On March 19, 1897, the Maine legislature passed a bill requiring hunting guides to register with the state. Maine registered 1,316 guides in that first year. The honor of receiving the first Maine guiding license went to Cornilia Thurza Crosby, or “Fly Rod”, as she was affectionately known to friends across the country.
According to maineguides.com, Crosby first discovered her love for the wilderness when, on the advice of her doctor, she left her job in a bank to seek “a large dose of the outdoors.” This prescription brought her to Rangeley, where she found work housekeeping in some of the large hotels in the area. She became friends with the local guides, and from them she learned the lore of the woods and the pleasures of camping, hunting and fishing.
In 1886 a friend presented Cornilia with a five-ounce bamboo rod. It is told that she became so adept at fly-fishing that she once landed 200 trout in one day. She began to write up accounts of her fishing adventures and submitted them, under the name “Fly Rod,” to O.M. Moore, editor of the Phillips Phonograph. “That’s mighty good stuff!” responded Moore. “Send some more right away” “Fly Rod’s Notebook” became a widely syndicated column appearing in newspapers in New York, Boston and Chicago, and the new name stuck.
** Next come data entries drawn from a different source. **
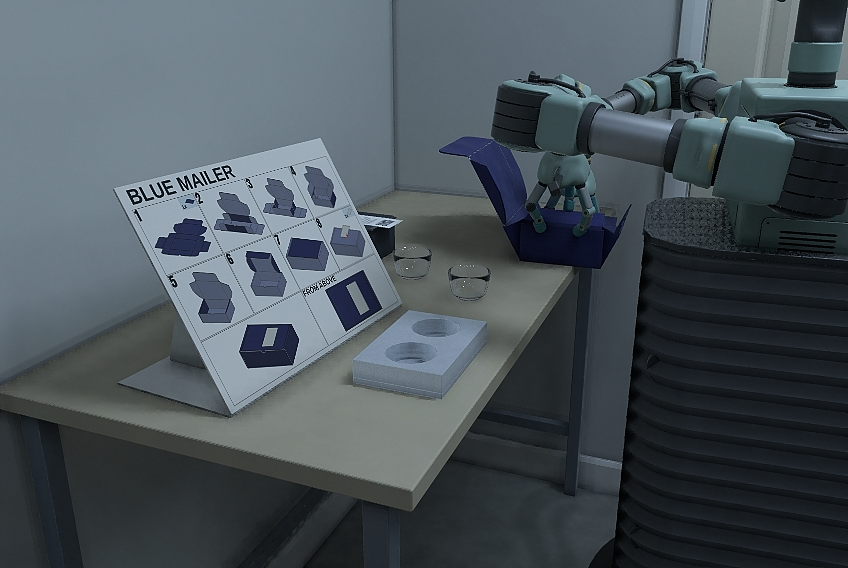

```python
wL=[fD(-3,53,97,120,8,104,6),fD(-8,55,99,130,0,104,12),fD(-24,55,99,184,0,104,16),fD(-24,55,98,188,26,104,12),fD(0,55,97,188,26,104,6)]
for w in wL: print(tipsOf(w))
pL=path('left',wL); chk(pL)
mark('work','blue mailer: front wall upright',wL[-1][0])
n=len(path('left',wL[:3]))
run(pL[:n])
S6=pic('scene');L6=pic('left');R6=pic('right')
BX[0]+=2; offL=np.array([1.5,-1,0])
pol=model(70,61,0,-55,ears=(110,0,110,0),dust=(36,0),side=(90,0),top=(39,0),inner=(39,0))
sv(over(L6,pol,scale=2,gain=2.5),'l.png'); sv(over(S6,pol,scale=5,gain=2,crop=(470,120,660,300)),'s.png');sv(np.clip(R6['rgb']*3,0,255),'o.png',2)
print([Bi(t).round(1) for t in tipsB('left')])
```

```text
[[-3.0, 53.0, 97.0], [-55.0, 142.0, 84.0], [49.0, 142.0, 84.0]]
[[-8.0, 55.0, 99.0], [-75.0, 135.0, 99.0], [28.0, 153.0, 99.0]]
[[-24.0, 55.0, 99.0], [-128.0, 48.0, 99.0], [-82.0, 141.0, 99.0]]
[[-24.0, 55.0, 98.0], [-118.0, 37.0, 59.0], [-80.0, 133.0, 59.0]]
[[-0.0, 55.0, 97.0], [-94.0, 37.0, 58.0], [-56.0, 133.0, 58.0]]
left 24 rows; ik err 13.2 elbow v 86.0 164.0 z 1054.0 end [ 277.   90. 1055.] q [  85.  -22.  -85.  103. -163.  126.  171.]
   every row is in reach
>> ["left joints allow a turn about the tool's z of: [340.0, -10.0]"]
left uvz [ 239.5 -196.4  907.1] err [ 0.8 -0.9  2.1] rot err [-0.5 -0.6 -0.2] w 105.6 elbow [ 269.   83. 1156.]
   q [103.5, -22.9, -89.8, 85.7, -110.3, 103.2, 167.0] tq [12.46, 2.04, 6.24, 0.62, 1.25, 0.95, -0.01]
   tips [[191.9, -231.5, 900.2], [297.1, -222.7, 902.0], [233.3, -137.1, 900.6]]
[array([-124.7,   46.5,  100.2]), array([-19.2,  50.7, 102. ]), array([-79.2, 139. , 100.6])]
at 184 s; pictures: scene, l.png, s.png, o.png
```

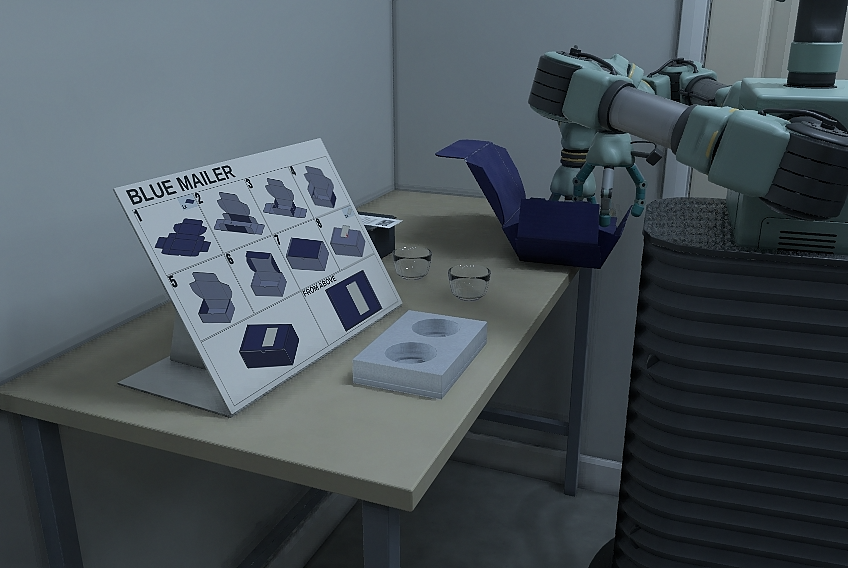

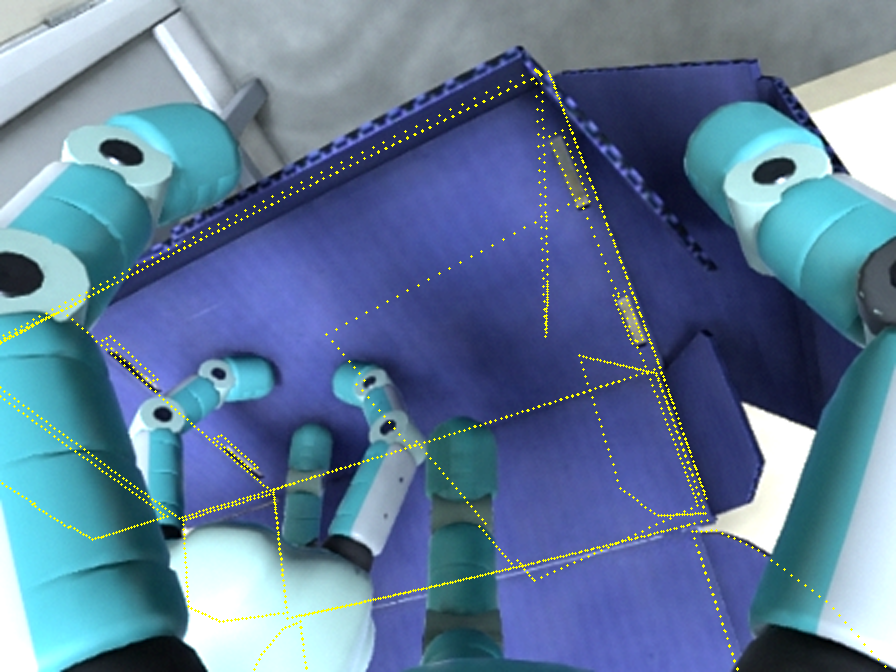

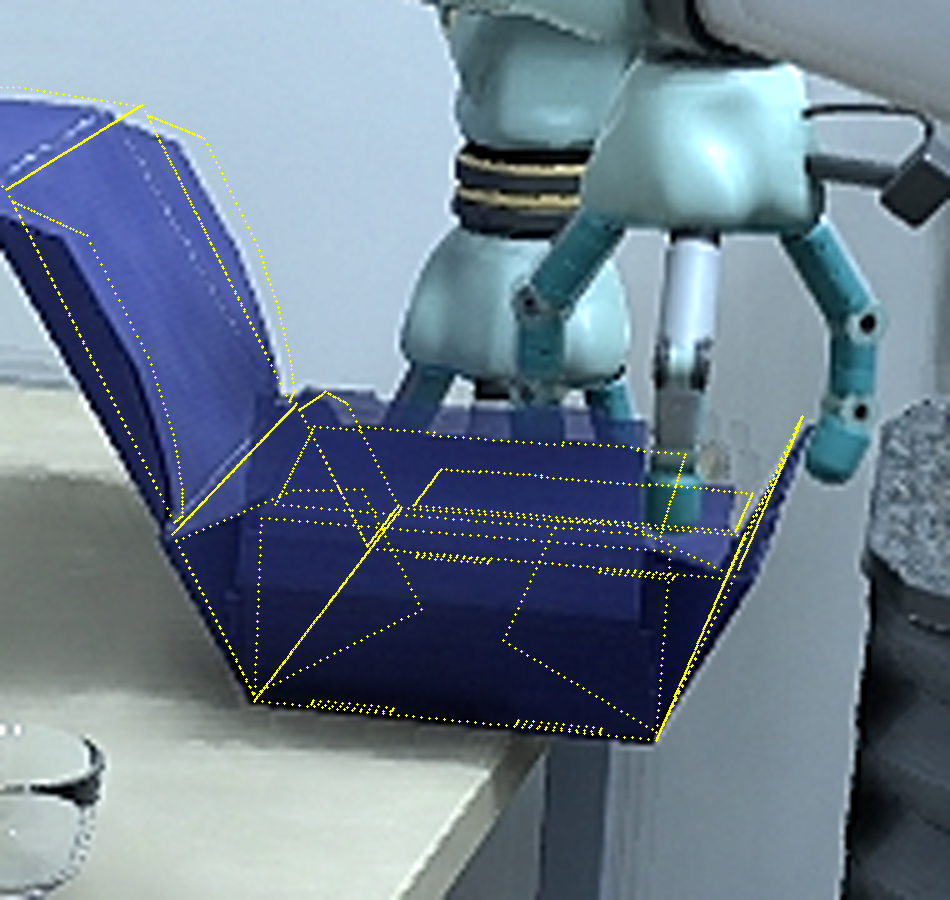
Although she shot the last legal caribou buck in the state of Maine, “Fly Rod” Crosby’s most remarkable and enduring contribution to her native state happened far from the North Woods. In addition to being its first licensed guide, she was Maine’s first public-relations genius. She arranged an elaborate hunting display at the first Sportsmen’s Show in New York’s Madison Square Garden, starring herself, rifle in hand and wearing a daring, knee-length doeskin skirt.
Her sensational appearance at the Sportsmen’s Show, together with the popularity of her column, helped to attract thousands of eager would-be outdoorsmen–and women–to the woods and streams of Maine.
Several books have been written about Crosby, including a children’s book and a historical account of her life.